Pipeline Pattern (sequential agent chain):

// Phase N: {{phase.name}} (Pipeline)

// Stage 1
const agent1 = spawn_agent({ message: stage1Prompt })
const result1 = wait({ ids: [agent1] })
close_agent({ id: agent1 })

// Stage 2 (uses Stage 1 output)
const agent2 = spawn_agent({
  message: `
## TASK ASSIGNMENT
...
## PREVIOUS STAGE OUTPUT
${result1.status[agent1].completed}
...
`
})
const result2 = wait({ ids: [agent2] })
close_agent({ id: agent2 })

Step 2.6: Generate Lifecycle Management Section

## Lifecycle Management

### Timeout Handling

| Timeout | Action |
|---------|--------|
| Agent completes within timeout | Process result, close_agent |
| Agent times out (partial) | Option 1: continue wait / Option 2: send_input to urge convergence / Option 3: close_agent and use partial |
| All agents timeout | Log warning, retry with extended timeout or abort |

### Cleanup Protocol

After ALL phases complete or on error:
1. Verify all agent IDs have been closed
2. Report any agents still running
3. Force close remaining agents

\`\`\`javascript
const allAgentIds = [] // accumulated during execution
allAgentIds.forEach(id => {
  try { close_agent({ id }) } catch { /* already closed */ }
})
\`\`\`

Step 2.7: Write Orchestrator File

Apply template from templates/orchestrator-template.md with generated content.

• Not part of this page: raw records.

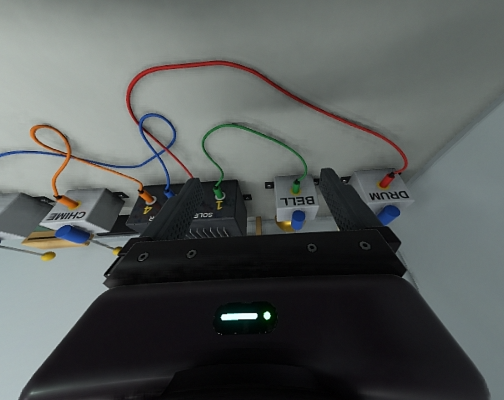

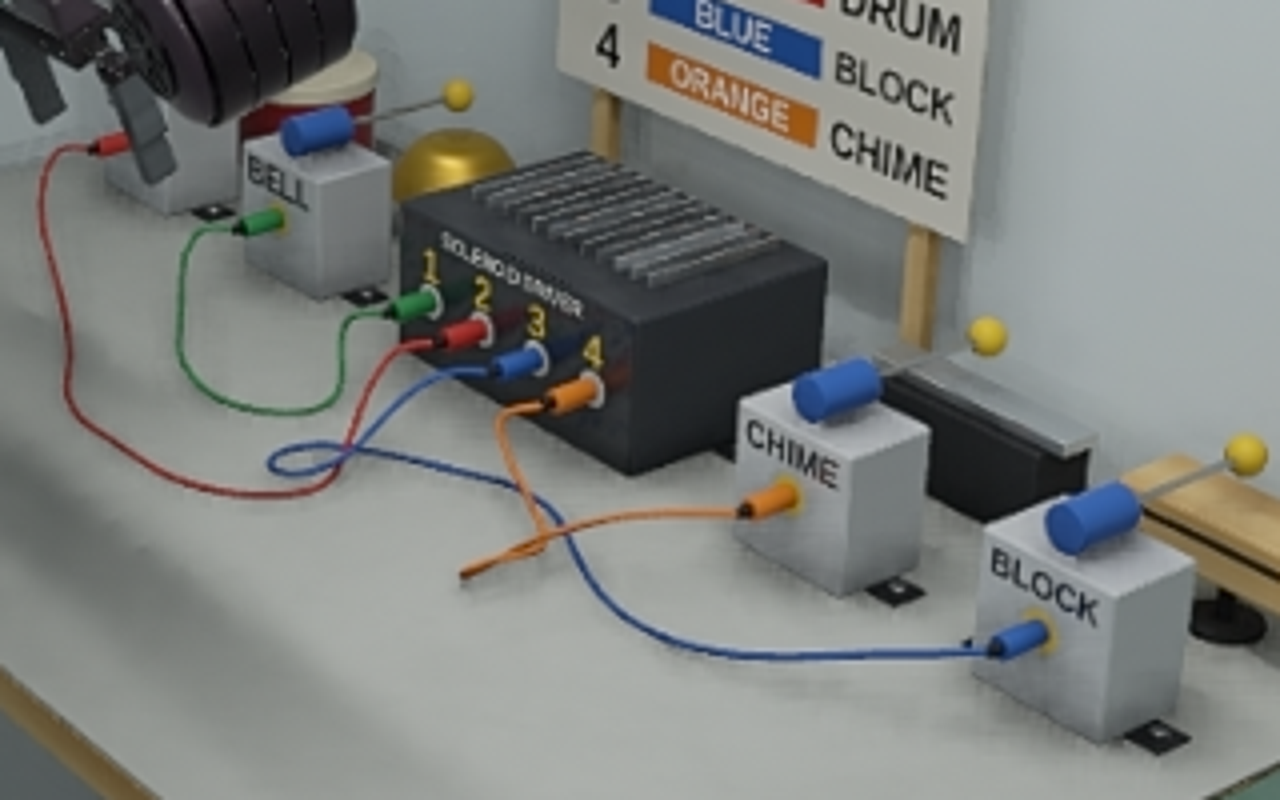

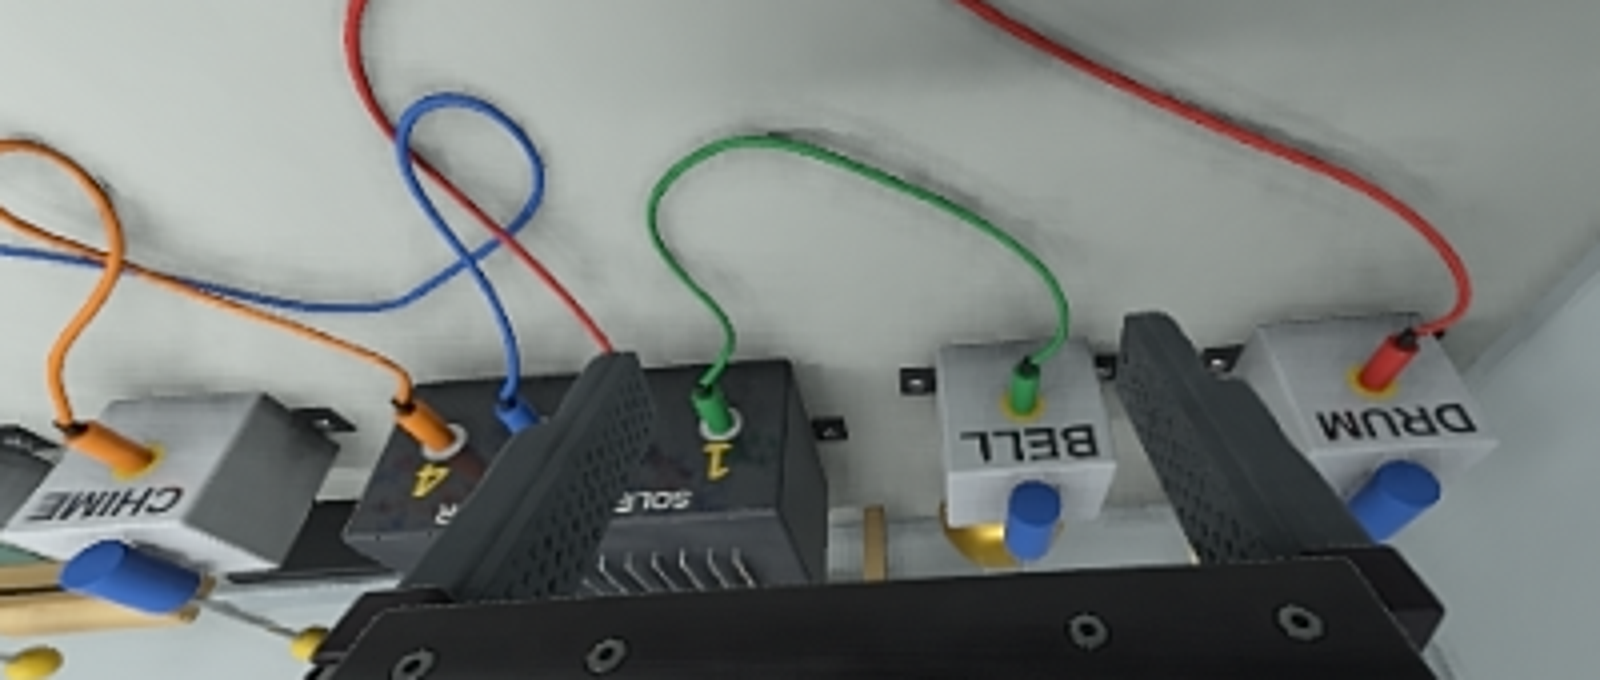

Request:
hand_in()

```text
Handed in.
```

Write the complete orchestrator to the output path.

Output

  • File: {outputPath} — generated Codex orchestrator
  • Variable: generatedFiles.orchestrator = outputPath
  • TodoWrite: Mark Phase 2 completed, Phase 3 in_progress

Next Phase

Return to orchestrator, then auto-continue to Phase 3: Agent Design.